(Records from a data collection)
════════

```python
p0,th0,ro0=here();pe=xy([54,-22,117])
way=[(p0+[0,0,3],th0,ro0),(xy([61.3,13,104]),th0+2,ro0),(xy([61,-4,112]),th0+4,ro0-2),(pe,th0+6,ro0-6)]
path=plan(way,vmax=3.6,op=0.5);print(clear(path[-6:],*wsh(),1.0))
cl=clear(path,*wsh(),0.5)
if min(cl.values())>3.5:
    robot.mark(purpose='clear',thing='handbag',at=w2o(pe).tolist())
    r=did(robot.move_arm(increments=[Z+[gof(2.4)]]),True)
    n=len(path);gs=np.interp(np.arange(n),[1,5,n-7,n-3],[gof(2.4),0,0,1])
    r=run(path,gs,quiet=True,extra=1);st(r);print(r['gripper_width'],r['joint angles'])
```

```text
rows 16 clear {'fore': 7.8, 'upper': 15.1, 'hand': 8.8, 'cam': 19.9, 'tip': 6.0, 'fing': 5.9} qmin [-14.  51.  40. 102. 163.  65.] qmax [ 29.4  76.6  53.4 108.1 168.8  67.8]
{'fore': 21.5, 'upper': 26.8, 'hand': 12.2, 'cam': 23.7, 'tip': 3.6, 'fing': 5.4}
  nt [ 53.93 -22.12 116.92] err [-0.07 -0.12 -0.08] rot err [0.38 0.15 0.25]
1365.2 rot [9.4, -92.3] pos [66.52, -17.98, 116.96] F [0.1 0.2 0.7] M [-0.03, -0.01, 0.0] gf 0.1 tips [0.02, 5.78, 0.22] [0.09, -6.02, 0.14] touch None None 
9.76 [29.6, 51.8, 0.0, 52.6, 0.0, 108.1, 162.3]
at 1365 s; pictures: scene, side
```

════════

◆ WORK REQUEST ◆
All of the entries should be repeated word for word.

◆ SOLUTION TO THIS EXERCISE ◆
```python
p0,th0,ro0=here();pe=xy([54,-22,117])
way=[(p0+[0,0,3],th0,ro0),(xy([61.3,13,104]),th0+2,ro0),(xy([61,-4,112]),th0+4,ro0-2),(pe,th0+6,ro0-6)]
path=plan(way,vmax=3.6,op=0.5);print(clear(path[-6:],*wsh(),1.0))
cl=clear(path,*wsh(),0.5)
if min(cl.values())>3.5:
    robot.mark(purpose='clear',thing='handbag',at=w2o(pe).tolist())
    r=did(robot.move_arm(increments=[Z+[gof(2.4)]]),True)
    n=len(path);gs=np.interp(np.arange(n),[1,5,n-7,n-3],[gof(2.4),0,0,1])
    r=run(path,gs,quiet=True,extra=1);st(r);print(r['gripper_width'],r['joint angles'])
```

```text
rows 16 clear {'fore': 7.8, 'upper': 15.1, 'hand': 8.8, 'cam': 19.9, 'tip': 6.0, 'fing': 5.9} qmin [-14.  51.  40. 102. 163.  65.] qmax [ 29.4  76.6  53.4 108.1 168.8  67.8]
{'fore': 21.5, 'upper': 26.8, 'hand': 12.2, 'cam': 23.7, 'tip': 3.6, 'fing': 5.4}
  nt [ 53.93 -22.12 116.92] err [-0.07 -0.12 -0.08] rot err [0.38 0.15 0.25]
1365.2 rot [9.4, -92.3] pos [66.52, -17.98, 116.96] F [0.1 0.2 0.7] M [-0.03, -0.01, 0.0] gf 0.1 tips [0.02, 5.78, 0.22] [0.09, -6.02, 0.14] touch None None 
9.76 [29.6, 51.8, 0.0, 52.6, 0.0, 108.1, 162.3]
at 1365 s; pictures: scene, side
```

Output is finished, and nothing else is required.